Nowy subwariant omikronu EG.5.1 najprawdopodobniej jest obecny również w Polsce. Typowe objawy chorobowe to m.in. chrypka, ból mięśni, katar, zmieniony smak i węch. WHO zapewnia, że nie ma obecnie dowodów na cięższy przebieg infekcji - tłumaczy wirusolog prof. Agnieszka Szuster-Ciesielska.

Prof. Szuter-Ciesielska zapytana o aktualną sytuację covidową w Polsce zaznaczyła, że od początku sierpnia obserwowany jest wzrost liczby zakażeń. 

W niektórych krajach, na przykład w Japonii, zanotowano zwiększenie hospitalizacji ze względu na szybkie rozprzestrzenianie się nowego subwariantu omikronu - EG.5.1, przez media nazywanego erisem. "Nie wynika to z ciężkości objawów, ale ze skali rozpowszechniania się wirusa i spadku odporności wśród ludzi" - wyjaśniła. 

Objawy chorobowe przypominają typowe symptomy dla omikronu, chodzi m.in. o chrypkę, ból gardła, ból głowy, ból mięśni, katar, zmieniony smak i węch.

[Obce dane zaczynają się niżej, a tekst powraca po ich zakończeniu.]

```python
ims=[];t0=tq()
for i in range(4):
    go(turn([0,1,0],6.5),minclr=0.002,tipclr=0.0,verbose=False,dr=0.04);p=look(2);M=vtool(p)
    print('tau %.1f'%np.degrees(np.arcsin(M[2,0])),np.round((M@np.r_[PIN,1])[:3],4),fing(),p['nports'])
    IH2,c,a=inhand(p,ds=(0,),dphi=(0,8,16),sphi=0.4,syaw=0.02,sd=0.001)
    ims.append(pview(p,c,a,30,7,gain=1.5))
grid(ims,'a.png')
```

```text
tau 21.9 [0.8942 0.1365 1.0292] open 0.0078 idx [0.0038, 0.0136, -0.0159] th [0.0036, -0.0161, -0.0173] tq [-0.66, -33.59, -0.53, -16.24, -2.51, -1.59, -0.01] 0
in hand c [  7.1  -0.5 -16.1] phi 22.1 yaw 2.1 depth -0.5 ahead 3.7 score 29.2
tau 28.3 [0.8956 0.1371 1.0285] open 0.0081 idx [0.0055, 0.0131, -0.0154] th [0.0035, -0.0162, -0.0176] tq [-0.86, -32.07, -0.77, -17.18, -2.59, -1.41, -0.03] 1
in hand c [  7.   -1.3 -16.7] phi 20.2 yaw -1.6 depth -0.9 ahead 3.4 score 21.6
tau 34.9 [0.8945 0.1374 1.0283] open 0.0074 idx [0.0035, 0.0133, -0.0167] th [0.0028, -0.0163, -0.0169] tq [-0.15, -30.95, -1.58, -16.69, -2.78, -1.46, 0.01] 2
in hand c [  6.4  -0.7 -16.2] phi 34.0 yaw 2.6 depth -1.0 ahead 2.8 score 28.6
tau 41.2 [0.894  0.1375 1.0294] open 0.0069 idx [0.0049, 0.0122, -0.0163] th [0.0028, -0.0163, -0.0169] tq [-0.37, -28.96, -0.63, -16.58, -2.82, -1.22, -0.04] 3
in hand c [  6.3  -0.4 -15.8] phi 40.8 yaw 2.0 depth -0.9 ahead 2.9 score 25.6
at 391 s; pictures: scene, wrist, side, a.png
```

WHO zapewnia, że nie ma obecnie dowodów na cięższy przebieg infekcji, niż przy poprzednich wariantach.

EG.5.1 stanowi w Wielkiej Brytanii prawie 15 proc. wszystkich zakażeń wywołanych przez SARS-CoV-2, a w Stanach Zjednoczonych ponad 20 proc., co spowodowało, że stał się tam wariantem dominującym.

Ekspertka zwróciła uwagę, że z dużym prawdopodobieństwem jest on również obecny w Polsce, ale - jak wyjaśniła - nie zaprezentowano w tej sprawie oficjalnych badań diagnostycznych.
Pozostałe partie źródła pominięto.